An easy way to determine how much of each is needed is to take a
representative soil sample, place it in a gallon glass jar or other clear
glass container. Fill the jar 1/4 to 1/2 full of soil and the remainder with
water. The objective is to have a very low viscosity, homogeneous slurry.
Place the container in an undisturbed location until the contents settle and
the water becomes more or less clear. This takes from hours to days depending
on the specific gravity (weight for practical purposes) of the particles in
the soil. The sand layer actually settles out in minutes. The sediment in the
bottom will be in stratified layers. Some soil content will be floating on
the top but may ultimately settle. Remove the water without disturbing the
layers (siphon or turkey baster).
At this point, you may further dry the sediment in the oven below 150 degrees
F, or examine it as is. Determine percentage of the total sediment each
stratified layer represents using a tape measure. You can determine clay,
sand, composted organic matter and non-composted organic matter percentages
by examining the content of each of the stratified layers. If you dry the
mixture in the oven you have a permanent record of where you started. A piece
of paper with the same information is easier to store but harder to find. If
you desire, the oven dried layers may be crushed, remixed and used for a soil
test.
You now have a good soil profile and can determine how much of what you need
to add. The floating material is uncomposted organic matter. The top layer is
partially composted organic matter and the residual humus left over after
composting. I do not remember in what order the sand, silt and clay stratify
but it is obvious from observation. I think sand at the bottom, then silt
(clay and sand mixed), then clay. The top layer is the organic matter. Too,
if soil has a high gravel (big sand) content results can be skewed since the
voids in the bottom gravel layer will be filled with material from the next
layer up.
I find precious little information concerning ideal soils for irises. Too,
the "ideal" will depend on rainfall and frequency of same so it will vary
from area to area. But you might want to consider the following profile for a
good garden soil with some increase in the sand content as the end objective
in your beds since we get more rain than those less blessed parts of the
world. You want to wind up with roughly equal components of sand, silt, clay
and organic matter. You have to keep up with the approximate volume of what
you add.....more paper, more notes.
Most red clay soils are acidic in nature, rich in iron, and often rich in
plant nutrients. A soil test is mandatory. You might also want to consider
the higher above neutral you raise the pH, the lower the probability of soft
rot (add lime). I have successfully added soil amendments between iris rows
by shoveling a trench then filling with desired amendment (organic
matter/sand), then covering the trench. When bed gets redone a year or two
later, all is homoginzed with the tiller prior to replanting. I recall no ill
effects from doing so.
Your "tea" idea is interesting but I would suggest some caution and am not
saying do not try. I currently have some year old seedlings growing in a bed
prepared in stratified layers. A base layer of clay, topped with a layer of
course organic matter, and that topped with a layer of nutrient amended sand.

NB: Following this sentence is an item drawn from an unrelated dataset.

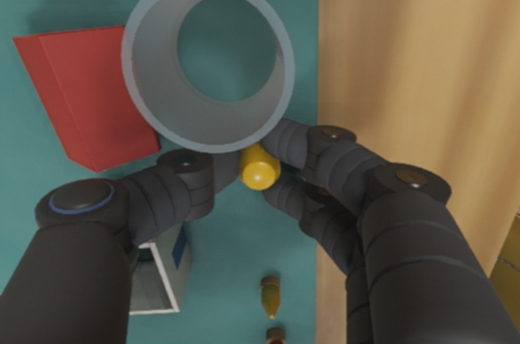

The seedlings are planted in the sand layer. None are doing well. All are
alive, none have rotted (rot experiment). Point being, ill effects may be due
to the high concentration or poorly composted organic matter near the root
zone though it could be from nitrogen depletion or a myriad of other factors.
It is doubtful that it is from "tea" production since the tea would be
draining down and away form the root system.
I am not familiar with the plastic product you anticipate using. Plastic
fencing product with which I am familiar are not as low maintenace/attractive
as promoted after a few years. They succumb to green algae growth and require
washing to remain attractive.
I'm thinkin' no self respecting Southerner would consider anything other than
treated southern yellow pine (staked with a ground driven 2x4 every few feet
if you want the board to stay plumb). The treated lumber lasts at least 30
years. You might have to paint instead of wash. To do otherwise, why that's
heresy! <g>
Good luck with an interesting project,
Bill Burleson 7a/b
A bird doesn't sing because it has an answer; it sings because it has a song.